Are you at a stage where this product will be available? Is it known about it within the gynecological profession among general practitioners?
We’ve just completed developing the device. We are a company which develops general devices, which are intended for the non-surgical and disposable management of such pelvic floor dysfunction. So one of them is the pelvic organ prolapse, which we have just completed developing. And the device is ready for the market. It’s got a CE mark, which means the ability to market within the European community. And we just received the FDA (US Federal Drug Administration) clearance. Now we are moving forward towards commercializing the device.
Since it is a common condition why hasn’t something like this been developed earlier? Or is this a question of research into women’s conditions being neglected and overlooked?
Absolutely, yes. Just like that. It’s amazing to say, but the last non-surgical innovation in this arena, came into the market about 23 years ago. And to your question, yes, the authorities are not very much aware of the women’s need and this is why there’s a new movement now actually developing itself trying to push forward the idea of FEM tech developed for women. And we are part of this movement.
What is your product like?
Our devices come within a sealed package like this one, just open the package and takes out the device.
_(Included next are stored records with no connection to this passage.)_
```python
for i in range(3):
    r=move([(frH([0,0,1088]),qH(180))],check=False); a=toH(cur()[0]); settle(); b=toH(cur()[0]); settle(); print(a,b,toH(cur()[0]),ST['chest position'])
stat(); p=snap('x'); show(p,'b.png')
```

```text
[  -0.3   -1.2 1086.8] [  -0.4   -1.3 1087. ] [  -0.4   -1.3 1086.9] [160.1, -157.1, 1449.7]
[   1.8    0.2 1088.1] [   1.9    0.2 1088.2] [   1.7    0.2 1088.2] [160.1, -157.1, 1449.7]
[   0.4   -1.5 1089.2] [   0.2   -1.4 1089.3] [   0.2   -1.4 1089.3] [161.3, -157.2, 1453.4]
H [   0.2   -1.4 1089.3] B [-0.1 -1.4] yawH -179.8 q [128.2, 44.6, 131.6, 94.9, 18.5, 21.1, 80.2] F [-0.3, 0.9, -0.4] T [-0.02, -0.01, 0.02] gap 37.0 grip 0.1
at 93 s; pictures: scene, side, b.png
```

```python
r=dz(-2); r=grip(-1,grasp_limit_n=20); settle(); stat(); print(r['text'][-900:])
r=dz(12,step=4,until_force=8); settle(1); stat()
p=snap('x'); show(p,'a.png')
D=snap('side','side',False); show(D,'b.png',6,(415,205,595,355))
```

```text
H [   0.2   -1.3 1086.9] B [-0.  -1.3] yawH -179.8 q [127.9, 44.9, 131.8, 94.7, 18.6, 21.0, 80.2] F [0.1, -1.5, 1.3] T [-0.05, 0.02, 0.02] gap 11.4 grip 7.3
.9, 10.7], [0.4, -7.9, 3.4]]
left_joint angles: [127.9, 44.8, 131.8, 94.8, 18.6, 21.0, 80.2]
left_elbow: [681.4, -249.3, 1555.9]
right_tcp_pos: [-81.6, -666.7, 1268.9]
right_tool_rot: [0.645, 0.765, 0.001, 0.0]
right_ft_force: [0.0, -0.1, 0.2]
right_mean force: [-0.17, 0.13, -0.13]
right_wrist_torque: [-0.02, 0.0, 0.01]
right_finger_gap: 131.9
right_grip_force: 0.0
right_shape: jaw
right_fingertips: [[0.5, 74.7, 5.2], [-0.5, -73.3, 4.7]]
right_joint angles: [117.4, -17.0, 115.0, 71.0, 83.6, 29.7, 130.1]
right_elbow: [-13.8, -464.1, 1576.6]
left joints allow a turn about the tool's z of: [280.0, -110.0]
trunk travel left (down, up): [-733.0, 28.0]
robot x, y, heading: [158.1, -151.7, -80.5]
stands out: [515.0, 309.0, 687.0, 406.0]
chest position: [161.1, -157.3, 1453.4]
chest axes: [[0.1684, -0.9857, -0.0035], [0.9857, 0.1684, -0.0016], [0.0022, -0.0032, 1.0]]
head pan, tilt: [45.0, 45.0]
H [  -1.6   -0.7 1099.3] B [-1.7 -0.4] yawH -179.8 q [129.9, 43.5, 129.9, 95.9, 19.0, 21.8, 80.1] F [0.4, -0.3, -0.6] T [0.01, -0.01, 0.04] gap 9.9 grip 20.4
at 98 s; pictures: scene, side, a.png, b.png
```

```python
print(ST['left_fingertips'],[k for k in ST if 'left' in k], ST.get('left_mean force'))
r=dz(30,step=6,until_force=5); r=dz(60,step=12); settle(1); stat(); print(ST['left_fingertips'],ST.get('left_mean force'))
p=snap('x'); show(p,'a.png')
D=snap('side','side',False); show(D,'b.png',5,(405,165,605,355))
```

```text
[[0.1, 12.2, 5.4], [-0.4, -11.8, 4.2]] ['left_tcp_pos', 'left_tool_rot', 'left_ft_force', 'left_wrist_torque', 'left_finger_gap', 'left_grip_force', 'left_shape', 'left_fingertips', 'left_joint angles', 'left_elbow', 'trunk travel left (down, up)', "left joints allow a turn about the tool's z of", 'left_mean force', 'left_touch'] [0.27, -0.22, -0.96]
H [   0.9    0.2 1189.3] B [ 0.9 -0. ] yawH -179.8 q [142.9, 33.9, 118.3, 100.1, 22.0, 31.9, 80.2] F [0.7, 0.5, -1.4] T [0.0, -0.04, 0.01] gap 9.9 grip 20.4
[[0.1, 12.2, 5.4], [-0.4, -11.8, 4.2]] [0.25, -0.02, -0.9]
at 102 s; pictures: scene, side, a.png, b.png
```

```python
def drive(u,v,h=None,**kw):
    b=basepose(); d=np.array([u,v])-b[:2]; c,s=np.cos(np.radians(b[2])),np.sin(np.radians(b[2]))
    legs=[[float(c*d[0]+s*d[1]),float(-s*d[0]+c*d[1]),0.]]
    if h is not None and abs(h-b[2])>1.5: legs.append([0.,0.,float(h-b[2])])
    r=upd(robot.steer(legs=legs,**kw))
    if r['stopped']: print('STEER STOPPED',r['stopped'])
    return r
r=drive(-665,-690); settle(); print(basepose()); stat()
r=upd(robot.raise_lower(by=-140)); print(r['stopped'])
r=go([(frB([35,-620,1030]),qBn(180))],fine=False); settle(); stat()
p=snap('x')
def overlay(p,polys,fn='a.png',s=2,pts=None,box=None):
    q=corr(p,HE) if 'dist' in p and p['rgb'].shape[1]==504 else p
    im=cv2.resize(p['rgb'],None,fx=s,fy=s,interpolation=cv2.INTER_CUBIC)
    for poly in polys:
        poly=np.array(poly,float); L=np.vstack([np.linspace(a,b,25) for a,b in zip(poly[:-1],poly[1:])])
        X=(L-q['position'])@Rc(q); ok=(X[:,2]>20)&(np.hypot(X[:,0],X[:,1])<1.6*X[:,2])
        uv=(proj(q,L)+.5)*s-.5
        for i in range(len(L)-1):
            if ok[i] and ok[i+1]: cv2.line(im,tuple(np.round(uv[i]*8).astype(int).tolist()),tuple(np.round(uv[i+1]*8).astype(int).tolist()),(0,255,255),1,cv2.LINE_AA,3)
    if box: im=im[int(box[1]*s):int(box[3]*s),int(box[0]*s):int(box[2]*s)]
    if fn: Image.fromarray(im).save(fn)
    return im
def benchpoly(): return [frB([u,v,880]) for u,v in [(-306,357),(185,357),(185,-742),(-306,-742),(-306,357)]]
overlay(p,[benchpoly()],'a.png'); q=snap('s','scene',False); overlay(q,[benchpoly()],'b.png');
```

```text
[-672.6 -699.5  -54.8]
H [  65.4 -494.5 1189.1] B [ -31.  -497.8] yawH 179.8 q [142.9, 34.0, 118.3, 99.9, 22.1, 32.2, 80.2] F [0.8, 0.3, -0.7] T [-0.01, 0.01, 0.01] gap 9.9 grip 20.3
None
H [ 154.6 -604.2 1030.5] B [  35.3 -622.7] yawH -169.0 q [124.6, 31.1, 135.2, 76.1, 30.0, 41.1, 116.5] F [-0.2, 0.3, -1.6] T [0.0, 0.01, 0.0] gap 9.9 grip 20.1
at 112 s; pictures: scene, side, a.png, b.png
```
This is our devices as you can see very much like a tampon and it is inserted by the woman herself into the vagina whenever she wants. It doesn’t matter where she is she might be on vacation, no doctor is needed. The device remains in the vagina for up to seven days until the time that she wants to take it out and then you just pull the string the device shrinks back and just slides out of the vagina for disposal. There are two main concepts here. One is the shift of control. Firstly, a shift in the control of the medical condition into the hands of the woman. And the second is the freedom to decide. That means a woman may decide when she wants to insert the device when she wants to take it out. This is absolutely up to her.


Dr Elan Ziv, MD, OBGYN, FPMRS, CEO & Medical Director
Dr Ziv graduated from the Sackler School of Medicine at the Tel-Aviv University in Israel and received his MD degree in 1979. He spent 5 years’ service as a doctor in the Israeli Defense Forces and then had residency in Obstetrics and Gynecology (OBGYN) at the Rabin Medical Center (campus Beilinson), which he graduated in 1990. During that time he also had a fellowship in FPMRS (Urogynecology), as a clinical research fellow at St Georges Hospital, in London, UK, under Prof Stuart Stanton (1987-88).
Until 2014 Dr. Ziv served as the director of the institute of urogynecology at Assuta Medical Centers in Tel Aviv, Israel.
As a urogynecologist, Dr. Ziv has a long-standing interest in the non-invasive treatments of urinary incontinence and of pelvic organ prolapse in women. He is an active participant and presenter in many international professional meetings, participated as a Principal Investigator in many clinical studies, and holds 19 patents with over 100 patent applications.
Following the invention of various vaginal devices, he founded ConTIPI Ltd, in 2002. The first flagship product – the Impressa Device for Stress Urinary Incontinence in women, was sold to Kimberly-Clark Worldwide Inc. and is now on the shelves as an OTC product.
CE Marking – CE marking is a certification mark that indicates conformity with health, safety, and environmental protection standards for products sold within the European Economic Area.